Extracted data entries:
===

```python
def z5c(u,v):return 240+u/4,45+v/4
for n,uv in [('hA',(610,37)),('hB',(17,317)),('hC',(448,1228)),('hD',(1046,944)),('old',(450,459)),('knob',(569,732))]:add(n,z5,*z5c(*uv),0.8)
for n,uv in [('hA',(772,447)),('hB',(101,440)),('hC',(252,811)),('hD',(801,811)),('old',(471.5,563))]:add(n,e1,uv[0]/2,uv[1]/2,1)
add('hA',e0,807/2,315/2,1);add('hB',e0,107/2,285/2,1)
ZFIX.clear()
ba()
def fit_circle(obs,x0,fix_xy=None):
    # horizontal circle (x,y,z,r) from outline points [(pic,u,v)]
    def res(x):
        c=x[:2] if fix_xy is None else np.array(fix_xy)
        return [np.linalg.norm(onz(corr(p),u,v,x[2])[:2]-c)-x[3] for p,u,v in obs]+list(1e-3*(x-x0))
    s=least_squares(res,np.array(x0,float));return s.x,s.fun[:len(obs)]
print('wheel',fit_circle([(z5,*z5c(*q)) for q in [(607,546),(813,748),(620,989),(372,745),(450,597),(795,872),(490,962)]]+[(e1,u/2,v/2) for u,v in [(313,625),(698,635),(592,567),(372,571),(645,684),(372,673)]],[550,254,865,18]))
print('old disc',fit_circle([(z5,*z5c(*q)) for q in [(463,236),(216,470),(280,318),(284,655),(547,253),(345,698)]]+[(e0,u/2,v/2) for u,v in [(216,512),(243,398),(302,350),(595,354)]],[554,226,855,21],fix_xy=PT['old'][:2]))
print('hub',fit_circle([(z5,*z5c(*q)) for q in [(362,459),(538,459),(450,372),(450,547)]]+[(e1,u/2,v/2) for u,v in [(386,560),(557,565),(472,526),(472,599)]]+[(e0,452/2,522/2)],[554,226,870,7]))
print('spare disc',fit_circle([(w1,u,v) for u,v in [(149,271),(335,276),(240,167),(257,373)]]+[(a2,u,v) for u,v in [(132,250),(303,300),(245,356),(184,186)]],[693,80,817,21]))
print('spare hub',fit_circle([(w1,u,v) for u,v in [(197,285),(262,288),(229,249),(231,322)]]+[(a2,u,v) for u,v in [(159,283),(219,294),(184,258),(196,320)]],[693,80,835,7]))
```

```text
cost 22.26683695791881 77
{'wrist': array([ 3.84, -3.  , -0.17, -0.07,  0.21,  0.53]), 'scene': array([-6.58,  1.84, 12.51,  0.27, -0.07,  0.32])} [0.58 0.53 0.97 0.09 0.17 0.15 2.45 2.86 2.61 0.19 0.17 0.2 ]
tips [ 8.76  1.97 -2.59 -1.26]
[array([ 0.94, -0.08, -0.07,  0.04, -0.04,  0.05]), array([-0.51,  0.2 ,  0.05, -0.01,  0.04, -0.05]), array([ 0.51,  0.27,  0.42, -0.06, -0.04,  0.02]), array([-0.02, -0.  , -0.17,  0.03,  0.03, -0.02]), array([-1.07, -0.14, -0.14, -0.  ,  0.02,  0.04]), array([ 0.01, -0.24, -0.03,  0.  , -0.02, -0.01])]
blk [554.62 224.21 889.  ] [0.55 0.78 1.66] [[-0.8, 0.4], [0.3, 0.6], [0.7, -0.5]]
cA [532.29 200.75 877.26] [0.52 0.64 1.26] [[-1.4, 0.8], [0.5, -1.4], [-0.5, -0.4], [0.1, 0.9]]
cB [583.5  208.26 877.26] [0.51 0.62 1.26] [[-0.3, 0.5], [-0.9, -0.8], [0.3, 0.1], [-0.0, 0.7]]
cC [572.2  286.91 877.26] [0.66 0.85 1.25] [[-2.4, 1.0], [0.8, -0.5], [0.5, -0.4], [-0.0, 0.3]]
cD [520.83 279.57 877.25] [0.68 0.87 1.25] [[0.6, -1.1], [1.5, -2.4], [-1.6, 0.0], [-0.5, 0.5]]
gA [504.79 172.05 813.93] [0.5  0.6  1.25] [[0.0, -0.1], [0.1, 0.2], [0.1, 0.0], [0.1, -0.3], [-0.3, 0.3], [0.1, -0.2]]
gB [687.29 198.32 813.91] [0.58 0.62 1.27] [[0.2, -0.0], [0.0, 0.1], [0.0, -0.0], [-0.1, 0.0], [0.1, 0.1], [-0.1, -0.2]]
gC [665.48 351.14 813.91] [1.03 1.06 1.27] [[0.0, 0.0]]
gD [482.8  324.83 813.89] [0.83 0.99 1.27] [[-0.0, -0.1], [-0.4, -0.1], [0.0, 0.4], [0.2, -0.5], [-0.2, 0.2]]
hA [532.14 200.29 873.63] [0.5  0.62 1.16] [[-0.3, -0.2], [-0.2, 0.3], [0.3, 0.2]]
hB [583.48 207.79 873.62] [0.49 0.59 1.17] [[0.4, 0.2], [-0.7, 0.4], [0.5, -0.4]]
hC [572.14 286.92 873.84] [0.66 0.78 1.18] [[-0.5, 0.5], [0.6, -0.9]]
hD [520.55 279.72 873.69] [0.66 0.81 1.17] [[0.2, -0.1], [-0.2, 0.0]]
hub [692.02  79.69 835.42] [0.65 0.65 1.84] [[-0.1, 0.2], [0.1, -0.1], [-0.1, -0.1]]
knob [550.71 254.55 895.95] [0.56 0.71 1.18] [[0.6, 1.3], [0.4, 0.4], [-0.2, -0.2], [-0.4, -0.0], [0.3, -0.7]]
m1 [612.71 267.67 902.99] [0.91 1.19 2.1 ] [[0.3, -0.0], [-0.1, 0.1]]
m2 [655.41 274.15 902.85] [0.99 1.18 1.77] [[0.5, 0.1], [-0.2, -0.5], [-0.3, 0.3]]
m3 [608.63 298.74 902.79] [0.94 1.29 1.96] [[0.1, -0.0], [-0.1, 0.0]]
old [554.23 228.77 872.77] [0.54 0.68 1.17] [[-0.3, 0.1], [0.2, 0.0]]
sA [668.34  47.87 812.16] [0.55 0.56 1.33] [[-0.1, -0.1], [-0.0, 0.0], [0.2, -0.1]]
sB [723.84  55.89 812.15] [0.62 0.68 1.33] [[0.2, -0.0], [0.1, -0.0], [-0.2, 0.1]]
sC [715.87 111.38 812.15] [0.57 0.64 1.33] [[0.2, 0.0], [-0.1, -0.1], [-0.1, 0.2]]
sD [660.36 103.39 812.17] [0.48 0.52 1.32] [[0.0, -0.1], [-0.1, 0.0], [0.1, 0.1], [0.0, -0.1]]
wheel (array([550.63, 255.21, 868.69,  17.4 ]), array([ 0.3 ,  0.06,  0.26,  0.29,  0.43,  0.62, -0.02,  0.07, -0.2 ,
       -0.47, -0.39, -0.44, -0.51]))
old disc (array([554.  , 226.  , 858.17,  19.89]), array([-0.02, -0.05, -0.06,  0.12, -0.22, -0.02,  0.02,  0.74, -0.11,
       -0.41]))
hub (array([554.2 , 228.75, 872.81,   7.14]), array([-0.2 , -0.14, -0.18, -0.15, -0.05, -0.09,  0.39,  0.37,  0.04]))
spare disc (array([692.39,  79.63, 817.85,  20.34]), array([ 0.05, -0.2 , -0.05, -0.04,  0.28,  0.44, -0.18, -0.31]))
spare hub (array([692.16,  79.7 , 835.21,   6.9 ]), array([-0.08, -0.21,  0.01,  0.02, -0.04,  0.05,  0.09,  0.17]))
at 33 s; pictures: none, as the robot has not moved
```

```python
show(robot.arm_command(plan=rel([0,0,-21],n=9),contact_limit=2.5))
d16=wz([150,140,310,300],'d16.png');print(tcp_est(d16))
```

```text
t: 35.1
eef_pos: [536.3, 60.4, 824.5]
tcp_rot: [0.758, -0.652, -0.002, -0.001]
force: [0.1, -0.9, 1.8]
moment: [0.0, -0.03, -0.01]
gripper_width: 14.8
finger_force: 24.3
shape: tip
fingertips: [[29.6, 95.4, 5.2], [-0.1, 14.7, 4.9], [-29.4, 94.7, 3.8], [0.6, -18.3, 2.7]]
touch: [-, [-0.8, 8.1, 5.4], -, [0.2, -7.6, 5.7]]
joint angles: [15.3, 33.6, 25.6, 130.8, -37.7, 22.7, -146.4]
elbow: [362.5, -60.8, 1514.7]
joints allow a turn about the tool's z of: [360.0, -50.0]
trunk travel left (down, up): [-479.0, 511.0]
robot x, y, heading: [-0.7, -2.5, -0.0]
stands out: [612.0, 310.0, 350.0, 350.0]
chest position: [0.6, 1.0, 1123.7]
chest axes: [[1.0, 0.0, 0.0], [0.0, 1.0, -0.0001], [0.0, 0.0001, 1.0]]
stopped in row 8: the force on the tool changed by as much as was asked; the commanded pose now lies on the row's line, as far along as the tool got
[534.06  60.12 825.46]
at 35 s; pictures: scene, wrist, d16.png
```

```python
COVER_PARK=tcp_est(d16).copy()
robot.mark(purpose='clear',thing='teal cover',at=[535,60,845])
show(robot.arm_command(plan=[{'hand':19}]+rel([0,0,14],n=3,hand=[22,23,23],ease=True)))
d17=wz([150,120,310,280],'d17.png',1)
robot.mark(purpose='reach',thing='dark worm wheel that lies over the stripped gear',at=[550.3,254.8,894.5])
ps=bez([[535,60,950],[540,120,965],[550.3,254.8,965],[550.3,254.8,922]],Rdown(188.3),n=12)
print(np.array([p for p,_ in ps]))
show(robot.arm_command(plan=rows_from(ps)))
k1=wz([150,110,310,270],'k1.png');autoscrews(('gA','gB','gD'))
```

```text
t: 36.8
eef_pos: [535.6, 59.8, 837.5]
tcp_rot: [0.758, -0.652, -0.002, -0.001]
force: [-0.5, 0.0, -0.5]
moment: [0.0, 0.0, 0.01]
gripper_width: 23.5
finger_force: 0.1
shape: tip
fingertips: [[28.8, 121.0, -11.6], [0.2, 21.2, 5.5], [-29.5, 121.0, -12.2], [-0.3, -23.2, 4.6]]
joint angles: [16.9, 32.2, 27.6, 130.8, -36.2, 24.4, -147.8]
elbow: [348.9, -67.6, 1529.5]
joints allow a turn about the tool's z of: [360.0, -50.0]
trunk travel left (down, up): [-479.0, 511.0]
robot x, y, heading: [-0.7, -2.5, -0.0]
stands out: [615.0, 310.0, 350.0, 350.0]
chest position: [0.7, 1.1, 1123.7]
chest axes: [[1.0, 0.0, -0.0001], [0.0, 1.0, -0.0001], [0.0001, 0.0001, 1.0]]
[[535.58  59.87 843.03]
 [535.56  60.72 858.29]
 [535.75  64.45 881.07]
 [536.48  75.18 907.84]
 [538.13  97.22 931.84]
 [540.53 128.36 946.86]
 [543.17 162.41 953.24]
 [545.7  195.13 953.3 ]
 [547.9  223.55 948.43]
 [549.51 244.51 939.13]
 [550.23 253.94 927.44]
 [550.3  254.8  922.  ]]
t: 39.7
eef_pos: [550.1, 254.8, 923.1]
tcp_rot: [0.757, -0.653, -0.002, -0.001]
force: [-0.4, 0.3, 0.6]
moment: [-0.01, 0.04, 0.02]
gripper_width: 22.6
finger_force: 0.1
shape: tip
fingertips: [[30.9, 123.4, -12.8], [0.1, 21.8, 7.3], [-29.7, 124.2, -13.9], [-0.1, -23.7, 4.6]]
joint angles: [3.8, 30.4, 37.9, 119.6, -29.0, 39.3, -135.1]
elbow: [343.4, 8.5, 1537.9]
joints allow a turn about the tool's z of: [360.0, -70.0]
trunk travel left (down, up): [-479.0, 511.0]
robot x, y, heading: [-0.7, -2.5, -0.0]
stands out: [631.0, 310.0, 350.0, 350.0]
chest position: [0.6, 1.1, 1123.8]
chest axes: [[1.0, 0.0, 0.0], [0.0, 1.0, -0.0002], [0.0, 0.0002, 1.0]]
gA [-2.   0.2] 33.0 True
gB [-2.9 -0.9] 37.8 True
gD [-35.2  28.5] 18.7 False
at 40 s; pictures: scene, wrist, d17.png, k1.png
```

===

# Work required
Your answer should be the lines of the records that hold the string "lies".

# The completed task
stopped in row 8: the force on the tool changed by as much as was asked; the commanded pose now lies on the row's line, as far along as the tool got
robot.mark(purpose='reach',thing='dark worm wheel that lies over the stripped gear',at=[550.3,254.8,894.5])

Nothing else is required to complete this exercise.